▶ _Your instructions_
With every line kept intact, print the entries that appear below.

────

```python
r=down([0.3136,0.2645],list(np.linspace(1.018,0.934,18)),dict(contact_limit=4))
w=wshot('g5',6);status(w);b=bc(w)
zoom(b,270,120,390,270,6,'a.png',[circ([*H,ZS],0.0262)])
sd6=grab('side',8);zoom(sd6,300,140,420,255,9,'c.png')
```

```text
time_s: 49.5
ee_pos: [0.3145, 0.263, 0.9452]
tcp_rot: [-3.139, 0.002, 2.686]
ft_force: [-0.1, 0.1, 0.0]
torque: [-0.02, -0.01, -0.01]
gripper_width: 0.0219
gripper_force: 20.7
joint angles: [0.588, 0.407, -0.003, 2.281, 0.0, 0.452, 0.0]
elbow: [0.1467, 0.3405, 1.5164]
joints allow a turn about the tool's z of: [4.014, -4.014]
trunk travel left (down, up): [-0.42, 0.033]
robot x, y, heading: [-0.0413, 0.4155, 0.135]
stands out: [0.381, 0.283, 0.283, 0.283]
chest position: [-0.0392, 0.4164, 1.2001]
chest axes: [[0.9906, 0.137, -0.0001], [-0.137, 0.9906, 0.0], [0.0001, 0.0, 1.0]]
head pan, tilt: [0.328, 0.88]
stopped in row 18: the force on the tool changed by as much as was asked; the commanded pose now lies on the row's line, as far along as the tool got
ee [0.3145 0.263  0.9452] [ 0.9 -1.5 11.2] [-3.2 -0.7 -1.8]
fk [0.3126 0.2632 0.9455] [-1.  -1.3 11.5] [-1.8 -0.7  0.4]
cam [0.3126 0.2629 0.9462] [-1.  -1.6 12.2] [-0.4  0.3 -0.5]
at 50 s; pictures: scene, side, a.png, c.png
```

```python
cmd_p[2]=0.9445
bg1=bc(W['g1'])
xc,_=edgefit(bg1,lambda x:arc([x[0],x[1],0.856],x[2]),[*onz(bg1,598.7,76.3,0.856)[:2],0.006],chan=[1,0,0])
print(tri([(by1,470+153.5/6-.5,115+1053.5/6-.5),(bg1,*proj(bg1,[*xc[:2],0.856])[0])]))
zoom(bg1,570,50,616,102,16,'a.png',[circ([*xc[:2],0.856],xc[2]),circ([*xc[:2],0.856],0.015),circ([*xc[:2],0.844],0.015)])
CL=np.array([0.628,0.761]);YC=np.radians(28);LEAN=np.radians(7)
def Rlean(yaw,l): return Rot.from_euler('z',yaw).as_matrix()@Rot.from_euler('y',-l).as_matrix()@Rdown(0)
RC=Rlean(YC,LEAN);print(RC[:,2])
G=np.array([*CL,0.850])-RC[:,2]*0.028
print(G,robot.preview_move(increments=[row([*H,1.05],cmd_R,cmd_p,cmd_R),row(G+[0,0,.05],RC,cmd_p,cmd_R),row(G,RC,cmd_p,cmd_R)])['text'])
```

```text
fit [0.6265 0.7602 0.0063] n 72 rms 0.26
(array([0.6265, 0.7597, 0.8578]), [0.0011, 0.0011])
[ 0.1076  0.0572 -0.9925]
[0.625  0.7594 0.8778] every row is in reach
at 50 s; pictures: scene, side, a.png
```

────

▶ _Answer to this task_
```python
r=down([0.3136,0.2645],list(np.linspace(1.018,0.934,18)),dict(contact_limit=4))
w=wshot('g5',6);status(w);b=bc(w)
zoom(b,270,120,390,270,6,'a.png',[circ([*H,ZS],0.0262)])
sd6=grab('side',8);zoom(sd6,300,140,420,255,9,'c.png')
```

```text
time_s: 49.5
ee_pos: [0.3145, 0.263, 0.9452]
tcp_rot: [-3.139, 0.002, 2.686]
ft_force: [-0.1, 0.1, 0.0]
torque: [-0.02, -0.01, -0.01]
gripper_width: 0.0219
gripper_force: 20.7
joint angles: [0.588, 0.407, -0.003, 2.281, 0.0, 0.452, 0.0]
elbow: [0.1467, 0.3405, 1.5164]
joints allow a turn about the tool's z of: [4.014, -4.014]
trunk travel left (down, up): [-0.42, 0.033]
robot x, y, heading: [-0.0413, 0.4155, 0.135]
stands out: [0.381, 0.283, 0.283, 0.283]
chest position: [-0.0392, 0.4164, 1.2001]
chest axes: [[0.9906, 0.137, -0.0001], [-0.137, 0.9906, 0.0], [0.0001, 0.0, 1.0]]
head pan, tilt: [0.328, 0.88]
stopped in row 18: the force on the tool changed by as much as was asked; the commanded pose now lies on the row's line, as far along as the tool got
ee [0.3145 0.263  0.9452] [ 0.9 -1.5 11.2] [-3.2 -0.7 -1.8]
fk [0.3126 0.2632 0.9455] [-1.  -1.3 11.5] [-1.8 -0.7  0.4]
cam [0.3126 0.2629 0.9462] [-1.  -1.6 12.2] [-0.4  0.3 -0.5]
at 50 s; pictures: scene, side, a.png, c.png
```

```python
cmd_p[2]=0.9445
bg1=bc(W['g1'])
xc,_=edgefit(bg1,lambda x:arc([x[0],x[1],0.856],x[2]),[*onz(bg1,598.7,76.3,0.856)[:2],0.006],chan=[1,0,0])
print(tri([(by1,470+153.5/6-.5,115+1053.5/6-.5),(bg1,*proj(bg1,[*xc[:2],0.856])[0])]))
zoom(bg1,570,50,616,102,16,'a.png',[circ([*xc[:2],0.856],xc[2]),circ([*xc[:2],0.856],0.015),circ([*xc[:2],0.844],0.015)])
CL=np.array([0.628,0.761]);YC=np.radians(28);LEAN=np.radians(7)
def Rlean(yaw,l): return Rot.from_euler('z',yaw).as_matrix()@Rot.from_euler('y',-l).as_matrix()@Rdown(0)
RC=Rlean(YC,LEAN);print(RC[:,2])
G=np.array([*CL,0.850])-RC[:,2]*0.028
print(G,robot.preview_move(increments=[row([*H,1.05],cmd_R,cmd_p,cmd_R),row(G+[0,0,.05],RC,cmd_p,cmd_R),row(G,RC,cmd_p,cmd_R)])['text'])
```

```text
fit [0.6265 0.7602 0.0063] n 72 rms 0.26
(array([0.6265, 0.7597, 0.8578]), [0.0011, 0.0011])
[ 0.1076  0.0572 -0.9925]
[0.625  0.7594 0.8778] every row is in reach
at 50 s; pictures: scene, side, a.png
```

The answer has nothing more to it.